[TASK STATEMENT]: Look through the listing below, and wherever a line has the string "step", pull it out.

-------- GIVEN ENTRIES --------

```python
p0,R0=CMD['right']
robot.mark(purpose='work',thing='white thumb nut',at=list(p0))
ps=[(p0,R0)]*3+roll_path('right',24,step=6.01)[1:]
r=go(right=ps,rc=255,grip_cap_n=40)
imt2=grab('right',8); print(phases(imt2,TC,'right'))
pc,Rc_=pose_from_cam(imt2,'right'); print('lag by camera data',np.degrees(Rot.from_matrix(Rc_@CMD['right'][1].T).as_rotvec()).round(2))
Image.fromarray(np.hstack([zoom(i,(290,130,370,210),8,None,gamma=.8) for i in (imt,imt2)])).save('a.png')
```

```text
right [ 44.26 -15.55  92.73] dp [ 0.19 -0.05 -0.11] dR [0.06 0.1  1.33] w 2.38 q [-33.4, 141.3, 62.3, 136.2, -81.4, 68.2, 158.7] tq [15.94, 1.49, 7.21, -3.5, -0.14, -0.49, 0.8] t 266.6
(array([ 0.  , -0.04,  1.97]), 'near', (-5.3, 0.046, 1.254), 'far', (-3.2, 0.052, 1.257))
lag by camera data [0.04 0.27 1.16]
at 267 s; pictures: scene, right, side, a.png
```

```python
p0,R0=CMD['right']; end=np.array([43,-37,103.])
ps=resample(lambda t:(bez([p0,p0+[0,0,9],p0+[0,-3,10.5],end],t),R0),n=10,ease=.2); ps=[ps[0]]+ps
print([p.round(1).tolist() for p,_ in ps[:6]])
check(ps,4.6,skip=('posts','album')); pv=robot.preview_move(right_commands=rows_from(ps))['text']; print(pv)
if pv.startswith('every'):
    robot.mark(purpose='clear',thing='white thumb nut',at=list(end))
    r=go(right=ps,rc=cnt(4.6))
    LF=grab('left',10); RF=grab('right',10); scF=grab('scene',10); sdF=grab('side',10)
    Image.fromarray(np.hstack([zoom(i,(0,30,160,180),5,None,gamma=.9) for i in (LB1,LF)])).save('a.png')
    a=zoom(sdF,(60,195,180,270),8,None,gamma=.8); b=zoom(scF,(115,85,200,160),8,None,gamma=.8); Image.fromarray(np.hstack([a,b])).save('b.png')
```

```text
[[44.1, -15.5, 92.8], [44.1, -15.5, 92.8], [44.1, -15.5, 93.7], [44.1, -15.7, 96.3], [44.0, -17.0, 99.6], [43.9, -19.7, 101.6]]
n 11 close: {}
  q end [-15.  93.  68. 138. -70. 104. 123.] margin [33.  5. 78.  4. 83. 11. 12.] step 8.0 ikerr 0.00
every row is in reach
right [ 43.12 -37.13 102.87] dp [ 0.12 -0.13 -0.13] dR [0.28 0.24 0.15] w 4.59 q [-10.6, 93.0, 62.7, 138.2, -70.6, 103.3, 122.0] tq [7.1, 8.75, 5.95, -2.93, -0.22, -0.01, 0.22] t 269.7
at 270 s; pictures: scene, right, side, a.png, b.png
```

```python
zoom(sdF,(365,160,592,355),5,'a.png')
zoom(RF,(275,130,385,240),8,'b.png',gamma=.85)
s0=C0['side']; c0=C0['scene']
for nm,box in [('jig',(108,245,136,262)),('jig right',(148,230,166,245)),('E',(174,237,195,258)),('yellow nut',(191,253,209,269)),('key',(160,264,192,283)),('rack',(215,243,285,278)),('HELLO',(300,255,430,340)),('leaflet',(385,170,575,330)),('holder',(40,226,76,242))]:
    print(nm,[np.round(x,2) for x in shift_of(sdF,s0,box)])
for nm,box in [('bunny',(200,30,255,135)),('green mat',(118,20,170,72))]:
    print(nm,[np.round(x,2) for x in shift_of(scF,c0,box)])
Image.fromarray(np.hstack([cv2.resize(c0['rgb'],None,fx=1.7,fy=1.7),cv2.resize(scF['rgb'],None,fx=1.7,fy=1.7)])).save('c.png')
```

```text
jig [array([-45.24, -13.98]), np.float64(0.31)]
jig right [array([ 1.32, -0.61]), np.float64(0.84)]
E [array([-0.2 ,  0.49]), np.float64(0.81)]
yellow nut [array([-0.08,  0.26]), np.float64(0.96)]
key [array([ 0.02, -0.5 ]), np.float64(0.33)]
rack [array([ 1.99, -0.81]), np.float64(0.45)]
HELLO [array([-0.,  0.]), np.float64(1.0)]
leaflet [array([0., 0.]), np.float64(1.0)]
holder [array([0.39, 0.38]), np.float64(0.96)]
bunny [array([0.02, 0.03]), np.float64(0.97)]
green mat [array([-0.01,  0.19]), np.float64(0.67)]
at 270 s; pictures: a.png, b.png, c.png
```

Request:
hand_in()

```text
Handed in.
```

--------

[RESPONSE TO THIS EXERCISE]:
ps=[(p0,R0)]*3+roll_path('right',24,step=6.01)[1:]
  q end [-15.  93.  68. 138. -70. 104. 123.] margin [33.  5. 78.  4. 83. 11. 12.] step 8.0 ikerr 0.00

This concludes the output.